All of these projects involved image processing/video analysis and signal integration to distinguish subject from background, and then perform feature extraction to find movement patterns with significant predictability on the drug type fish were exposed it.
I have also performed time series analysis on financial data (oil futures, cryptocurrency) & streaming environmental data in Agriculture. There have been multiple clients here, including myself – but analysis of this granular (0.3s intervals) time-series data can be quite challenging. Have to know how to wrangle it & then process/visualize it to make sense of it or to allow for data-driven strategic decisions.

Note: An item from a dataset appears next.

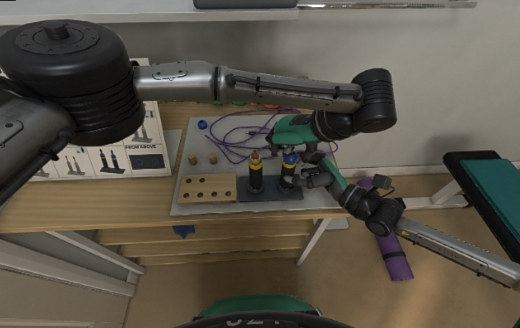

I have evaluated and used several time-series analysis methodologies – including auto & cross correlation, FFT, and Wavelet analysis. In R, MatLab, Python & Rapidminer over the years.
As for IoT sensors, 6 month project, performed Google Cloud Migration of wearable sensors, capturing the raw data from wearable watches, processing it, prepping it & serving for analytics. They were looking at tremors and Parkinson’s disease, I also helped with basic feature extraction.
Custom built air and water sensors from raspberry pi CPU base, which streamed temp, humidity, VPD, PPFD etc over a cellular connection (we were in dead zone) in 3 year agricultural cultivation resource efficiency research and development. A broad summary of some of this R&D can be found @ https://bit.ly/SGIpaper
All of our animal models in the lab required monitoring of temperature, pressure (gait analysis) and proximity (as assessed from video of subject). Microphones, Accelerometers, Gyroscopes are all straight forward data if the signal is properly acquired & processed – movement thru space over time.
I can audit sensors to ensure data acquisition is high quality and viable for scientific research, including automated QA/QC processes built on top of streaming data ingestion from sensors as the data moves thru the data pipeline. I can perform and automate exploratory data analysis, which then informs feature extraction and ultimately the best data components, patterns or attributes to feed into training machine learning models.
You can see some of this work on the last page of my resume, on the technical skills diagram (Also attached here). On my resume, this experience is found in CCV Research, Seinergy, Conscious Cannabis Ventures, Fleurish Farms, SunGrown Zero, Neuroscience Information Framework & Tulane University.